歯周病原性菌の分泌蛋白質により惹起される歯周組織の局所免疫応答に関する研究

牙周病原菌分泌蛋白诱导牙周组织局部免疫反应的研究

• 批准号: 08771708
• 负责人: 谷 芳子
• 金额: $ 0.64万
• 依托单位: Nagasaki University
• 依托单位国家: 日本
• 项目类别: Grant-in-Aid for Encouragement of Young Scientists (A)
• 财政年份: 1996
• 资助国家: 日本
• 起止时间: 1996 至 无数据
• 项目状态: 已结题
• 来源: https://kaken.nii.ac.jp/en/grant/KAKENHI-PROJECT-08771708/
• 关键词: Actinobacillus actinomycetemcomitans; 抗原性蛋白質; 炎症性サイトカイン

歯周病原性菌であるActinobacillus actinomycetemcomitans(A.a)Y4株の培養上清を高速液体クロマトグラフィを用いて、クロマトフォーカシングとゲル濾過カラムにかけ、さらに透析を繰り返して、37kDa蛋白質を抽出した。精製したサンプルは、72.3%の蛋白質、13.3%のヘキソースと2.8%のヘキソサミンを含んでおり、LPSの混入は無視できる量であった(A.aのLPSとエンドトキシンユニットで比較して10^<-5>以下であった)。二次元電気泳動で展開したところ、目的とする37kDa蛋白質のみが単一スポットとして銀染色で確認された。歯周ポケットからA.aが検出された歯周炎患者の末梢血から血清を採取し、精製37kDa蛋白質に対する血清抗体価を調べたところ7.20で、歯周炎のないコントロール5.28より有意に高かった(p<0.001)。精製37kDa蛋白質を50,5,0.5μg/ml濃度で2×10^6cell/mlのマウス腹腔マクロファージに反応させたところ、24時間刺激で濃度依存的に炎症性サイトカイン(TNF-α、IL-1β、IL-6)を産生させた。この反応は、精製37kDa蛋白質を熱処理することで有意に低下した。ヒト歯肉癌由来の上皮様細胞Ca9.22(5×10^4cell/ml)を無血清培地KGM IIで維持し、10,1,0.1μg/ml濃度の精製37kDa蛋白質で刺激したところ、わずかに炎症性サイトカインを産生する傾向が見られたものの、反応は検出限界以下であった。今後さらに、細胞数や刺激濃度等を変えて、調べていく予定である。

The culture supernatant of Actinobacillus actinomycetemcomitans(A.a) Y4 strain was purified by high speed liquid chromatography, filtration, dialysis and extraction of 37kDa protein. In addition, 72.3% of protein, 13.3% of protein and 2.8% of LPS were refined, and the amount of LPS mixed in was no longer visible (A.a. LPS was mixed in less than 10%<-5>). Two-dimensional electrophoresis was performed to confirm the presence of a 37kDa protein. A.A. was detected in peripheral blood serum from periodontitis patients. Serum antibody levels were adjusted to 7.20 and 5.28 for purified 37kDa protein (p&lt;0.001). Purified 37kDa protein was produced at concentrations of 50, 5, and 0.5 μg/ml at 2× 10^6 cells/ml and 24 time-dependent inflammatory cytokines (TNF-α, IL-1β, and IL-6). The protein was purified by heat treatment.
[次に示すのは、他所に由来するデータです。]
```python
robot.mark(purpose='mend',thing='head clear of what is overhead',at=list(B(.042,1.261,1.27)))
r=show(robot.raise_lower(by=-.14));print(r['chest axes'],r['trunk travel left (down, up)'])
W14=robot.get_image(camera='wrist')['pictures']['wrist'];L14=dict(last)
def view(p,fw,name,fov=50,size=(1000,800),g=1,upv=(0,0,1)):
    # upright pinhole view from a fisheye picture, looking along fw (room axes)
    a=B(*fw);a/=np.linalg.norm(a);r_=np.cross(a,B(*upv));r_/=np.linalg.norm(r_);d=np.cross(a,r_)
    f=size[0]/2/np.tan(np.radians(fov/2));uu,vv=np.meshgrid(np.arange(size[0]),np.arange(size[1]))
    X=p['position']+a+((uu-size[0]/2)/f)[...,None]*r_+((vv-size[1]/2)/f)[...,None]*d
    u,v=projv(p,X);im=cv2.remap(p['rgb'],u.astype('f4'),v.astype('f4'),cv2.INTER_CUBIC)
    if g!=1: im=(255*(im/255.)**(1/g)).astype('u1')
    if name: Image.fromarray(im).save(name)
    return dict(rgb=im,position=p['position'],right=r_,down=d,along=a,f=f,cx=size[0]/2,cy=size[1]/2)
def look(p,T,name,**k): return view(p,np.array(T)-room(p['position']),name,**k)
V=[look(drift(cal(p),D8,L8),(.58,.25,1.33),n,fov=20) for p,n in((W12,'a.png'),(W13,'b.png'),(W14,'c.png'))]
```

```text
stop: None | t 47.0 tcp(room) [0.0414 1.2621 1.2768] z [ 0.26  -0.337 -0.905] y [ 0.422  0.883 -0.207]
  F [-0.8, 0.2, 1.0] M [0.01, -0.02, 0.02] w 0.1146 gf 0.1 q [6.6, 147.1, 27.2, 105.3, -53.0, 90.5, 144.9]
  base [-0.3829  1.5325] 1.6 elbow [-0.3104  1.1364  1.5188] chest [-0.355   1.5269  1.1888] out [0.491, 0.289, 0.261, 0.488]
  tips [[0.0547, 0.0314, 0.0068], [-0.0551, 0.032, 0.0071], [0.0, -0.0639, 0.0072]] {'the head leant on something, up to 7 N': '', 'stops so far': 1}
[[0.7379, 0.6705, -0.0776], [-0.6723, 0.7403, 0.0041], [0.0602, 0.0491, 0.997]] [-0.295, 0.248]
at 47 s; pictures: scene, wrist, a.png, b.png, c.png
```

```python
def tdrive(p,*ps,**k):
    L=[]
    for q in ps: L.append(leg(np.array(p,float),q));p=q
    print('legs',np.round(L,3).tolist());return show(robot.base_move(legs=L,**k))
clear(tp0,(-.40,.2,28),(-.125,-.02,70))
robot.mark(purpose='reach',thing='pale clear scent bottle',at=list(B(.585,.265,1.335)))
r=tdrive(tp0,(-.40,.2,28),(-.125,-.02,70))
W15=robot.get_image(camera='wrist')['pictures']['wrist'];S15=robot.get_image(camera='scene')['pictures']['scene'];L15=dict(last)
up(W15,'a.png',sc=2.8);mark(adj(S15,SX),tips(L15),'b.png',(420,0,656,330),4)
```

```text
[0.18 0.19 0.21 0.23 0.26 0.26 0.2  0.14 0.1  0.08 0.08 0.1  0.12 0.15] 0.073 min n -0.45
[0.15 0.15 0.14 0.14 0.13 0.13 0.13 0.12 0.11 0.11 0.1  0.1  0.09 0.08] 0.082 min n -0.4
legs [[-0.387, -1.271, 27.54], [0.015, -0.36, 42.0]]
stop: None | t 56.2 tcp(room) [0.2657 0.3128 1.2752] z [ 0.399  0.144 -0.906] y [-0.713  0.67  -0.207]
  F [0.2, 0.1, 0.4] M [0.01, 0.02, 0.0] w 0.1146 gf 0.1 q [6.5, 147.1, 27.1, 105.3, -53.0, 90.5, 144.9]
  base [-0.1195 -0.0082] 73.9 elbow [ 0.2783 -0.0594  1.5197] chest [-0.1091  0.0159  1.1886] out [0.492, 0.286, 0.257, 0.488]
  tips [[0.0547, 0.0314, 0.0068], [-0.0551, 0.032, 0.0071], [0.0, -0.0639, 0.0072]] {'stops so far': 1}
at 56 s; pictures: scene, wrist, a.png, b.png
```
Ca9.22(5× 10^4 cell/ml) was maintained in serum-free culture of epithelial cells derived from dental cancer at concentrations of 10,1,0.1μg/ml and purified 37kDa protein was found to stimulate and inhibit inflammatory response. In the future, the number of cells and the stimulation concentration will be changed and adjusted.

项目成果

谷芳子 ほか: "炎症性サイトカイン産生を誘導するActinobacillus actinomycetemcomitansの産生物について" 日本歯周病学会会誌. 38巻秋季特別号. 161- (1996)

Yoshiko Tani 等人：“诱导炎症细胞因子产生的放线杆菌的产物”，日本牙周病学会杂志，第 38 卷，秋季特刊，1996 年。